If these happen simultaneously: your phone loses signal + you receive emails about account changes you didn't make:

→ Call your carrier immediately from another phone or landline

→ Change your email password from a computer

→ Move crypto to a hardware wallet or new wallet address immediately

→ Call your bank's fraud line

Time is critical. Most crypto losses from SIM swap happen within 30 minutes of the swap. Keep your carrier's fraud number in a backup location.

2FA Methods: What's Vulnerable vs. What's Safe

❌ Vulnerable to SIM swap

SMS text message codes
Voice call 2FA
Carrier-based authentication

✓ Safe from SIM swap

Authenticator app (Aegis, Google Auth)
Hardware key (YubiKey, Titan)
Passkeys (WebAuthn, device-bound)

SIM swap is one part of a larger threat

If your phone is physically stolen, SIM swap protection isn't enough. FINDERR displays your contact info on the lockscreen — helping good samaritans return your phone before a thief can act.

Learn About FINDERR

Frequently Asked Questions

What is a SIM swap attack?

A SIM swap (also called SIM hijacking or SIM jacking) is when a criminal convinces your carrier to transfer your phone number to a SIM they control. They then receive all your SMS codes, letting them take over accounts via password resets. The attack is entirely remote — they never touch your phone.

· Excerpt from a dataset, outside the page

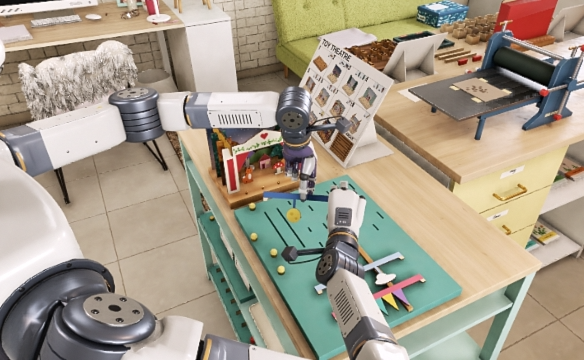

How do criminals get my information to run a SIM swap?

From social media (public profiles), data broker databases, phishing attacks, and sometimes bribed carrier employees. They need your name, phone number, and answers to common security questions. This information is often already public.

How do I know if I've been SIM swapped?

Your phone suddenly shows "No service" or "SIM not valid" when you haven't changed anything. You stop receiving calls and texts. You receive unexpected emails about account changes. Call your carrier from another device immediately if this happens.

Is SMS 2FA ever acceptable to use?

SMS 2FA is better than no 2FA. Use it only for accounts where compromise would be low-impact. For email, banking, and crypto: switch to an authenticator app or hardware key. These cannot be intercepted via SIM swap because they don't route through your phone number.

What's the connection between SIM swap and phone theft?

They're related but different attacks. Physical phone theft gives the thief device access. SIM swap gives them network access (your number). A sophisticated criminal might do both: steal your phone for device access, then SIM swap your number to bypass phone-based 2FA. Setting a carrier PIN and switching from SMS 2FA addresses the SIM swap component.